Since that first time a student described me as stoic, several others have done the same. Some have even been surprised to learn that I used to throw a lot of tantrums and that I still, on occasion, feel extremely, debilitatingly stressed. And when I recently described myself to one student as “a bit of a hummingbird” in reference to my excitability and difficulty being “chill,” he said, “Yeah, you say that, but I don’t see it.” Really?! I thought. How can you not see this energy boiling beneath the surface?! Why do you think I do so much yoga?!? But stoicism is not a feeling; it’s a way of presenting. And as a teacher, I have made a conscious choice not to present many of my feelings to my students. I do not want to stand in the way of their experiences, and so, to some extent, I do put on a stoic front. It seems to me the professional thing to do.
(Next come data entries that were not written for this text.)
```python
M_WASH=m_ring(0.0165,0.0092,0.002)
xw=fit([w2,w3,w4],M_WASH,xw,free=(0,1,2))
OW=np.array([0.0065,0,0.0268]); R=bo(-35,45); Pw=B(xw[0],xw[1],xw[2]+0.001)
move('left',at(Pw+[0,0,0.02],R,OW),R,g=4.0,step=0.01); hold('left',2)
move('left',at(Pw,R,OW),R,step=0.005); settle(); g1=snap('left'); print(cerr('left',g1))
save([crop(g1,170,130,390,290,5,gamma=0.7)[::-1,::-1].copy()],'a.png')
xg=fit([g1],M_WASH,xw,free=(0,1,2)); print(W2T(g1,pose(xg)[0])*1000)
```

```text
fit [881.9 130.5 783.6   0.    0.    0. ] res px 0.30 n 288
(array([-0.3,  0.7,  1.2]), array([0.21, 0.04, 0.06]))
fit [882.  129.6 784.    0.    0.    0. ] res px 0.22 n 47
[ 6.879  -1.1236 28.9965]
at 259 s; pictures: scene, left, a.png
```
When I allow myself to feel my emotions, however, they are of utmost intensity (who's aren't?!). Sometimes, I pull my car to the side of the road so that I can indulge in deep, wracking sobs, or so I can shout and scream with the fury of a thousand suns. Other times, I’ll sit alone in my room, journaling feverishly, underlining, all-capsing, and taking occasional weeping breaks before returning to scribbling.

According to society, these are generally considered “healthy” ways of dealing with emotions: I am expressing them in “appropriate” contexts, rather than directing my anger or sadness (i.e., my “negative” emotions) toward other human beings or in a public space. But in another sense, these expressions feel incomplete. As I have gotten further in the habit of being “professional” with my feelings, of appearing stoic, I have gotten less in the habit of expressing my feelings to others. Shouting and weeping in solitude offers some comfort, but if that is all one ever does, one is liable to feel isolated and lonely in addition to whatever upsetting emotions she felt in the first place.
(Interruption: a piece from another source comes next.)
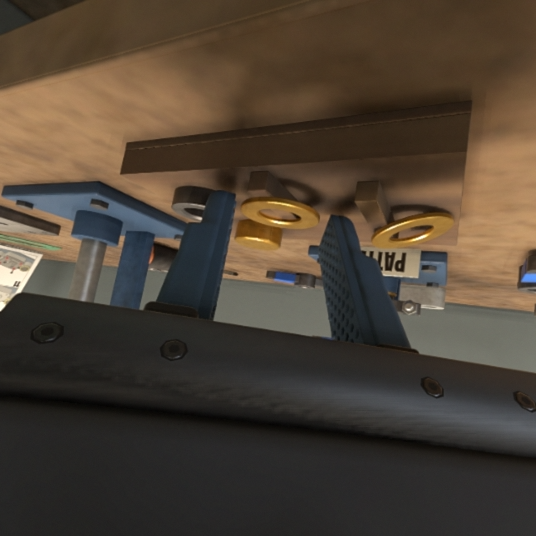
According to Van de Kolk’s The Body Keeps the Score, “having a good support network constitutes the single most powerful protection against becoming traumatized” by difficult experiences (212). I would propose that simply “having” is not enough; that one must actively engage with said network. I would also highlight the word "good," and remind the reader (as I now remind myself, often) that living healthily and happily requires being discerning, defining for ourselves what is good for us, who is good for us, and how we can be good to ourselves.
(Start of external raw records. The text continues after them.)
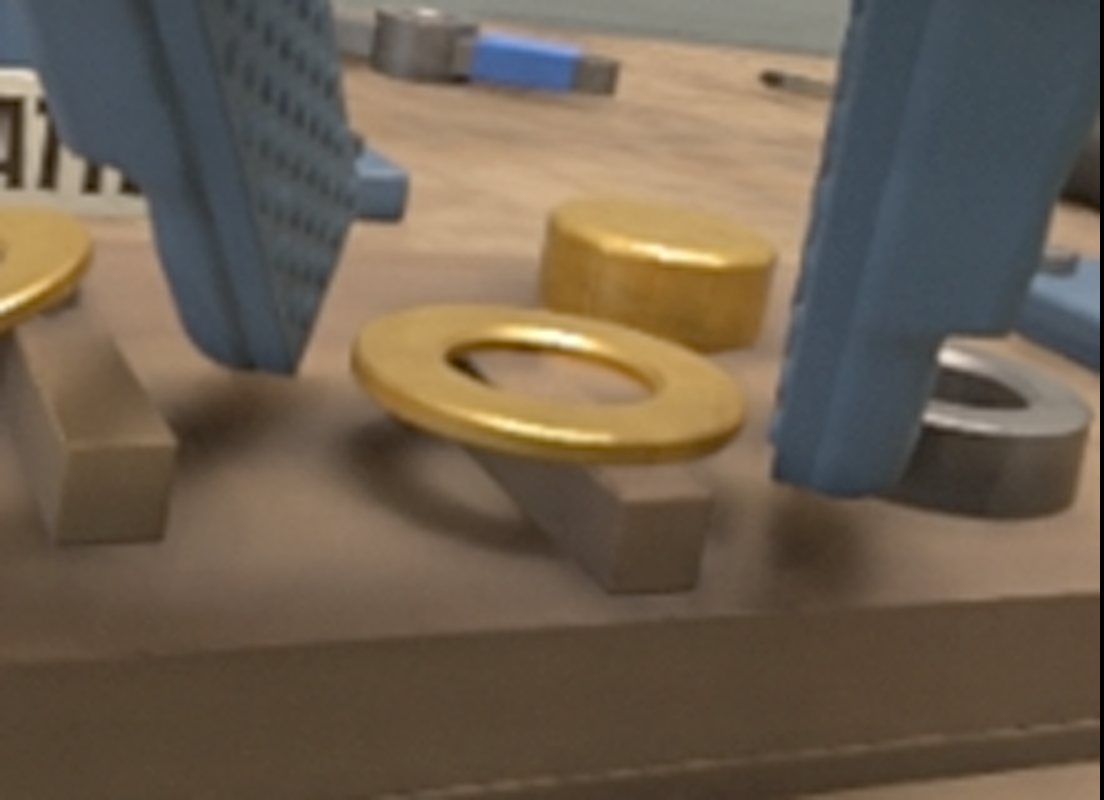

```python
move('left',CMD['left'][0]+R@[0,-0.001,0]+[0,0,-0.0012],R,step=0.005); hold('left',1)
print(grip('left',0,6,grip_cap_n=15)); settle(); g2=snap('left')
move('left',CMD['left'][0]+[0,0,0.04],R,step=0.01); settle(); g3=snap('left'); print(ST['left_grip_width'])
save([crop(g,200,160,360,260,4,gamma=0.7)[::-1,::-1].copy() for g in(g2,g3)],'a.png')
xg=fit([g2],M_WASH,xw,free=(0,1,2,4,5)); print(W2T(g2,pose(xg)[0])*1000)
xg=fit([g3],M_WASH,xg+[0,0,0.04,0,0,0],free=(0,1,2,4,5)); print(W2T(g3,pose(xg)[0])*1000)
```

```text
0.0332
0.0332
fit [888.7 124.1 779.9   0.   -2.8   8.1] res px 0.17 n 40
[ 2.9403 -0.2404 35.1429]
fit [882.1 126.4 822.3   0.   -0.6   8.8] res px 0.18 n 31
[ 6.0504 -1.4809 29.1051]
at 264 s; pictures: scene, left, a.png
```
The interesting irony here is that, as I have become more introverted, I have started to put more effort into connecting with the people I truly resonate with - i.e., good people. I have even come to admit that I actually need others to survive, and to function well. Sometimes, this effort does feel like work, and sometimes it is frighteningly vulnerable. Connecting with others on a superficial level has always been easy for me; allowing others to feel safe to express their vulnerabilities has also come easily; but it has not been as easy for me to be the vulnerable one.

The more I contemplate my newfound introversion, the more I wonder if it is less introversion and more discernment. Probably it's both. I no longer wish to share my stories with just anyone; I want to know and trust the person first, and I want the relationship to be mutual. I do not want to share all my ups and downs with my yoga students; to me, the context of a studio class is not appropriate for that. And I have begun to accept that if someone wants to share their vulnerabilities with me but I do not feel comfortable sharing my vulnerabilities with them, it is okay for me to not to share; I need to feel safe too.

There is nothing wrong with presenting as stoic. Indeed, to know how to remain unflustered and non-reactive is essential for survival (thank you, yoga, for helping to cultivate these skills!). But when the context is appropriate for vulnerability, we do not need to remain stoic. We can cry, we can shout, we can express - this, too, is essential for survival! And perhaps most empowering to remember: we can determine who we fold into our “good support network,” so that we are not left to express alone.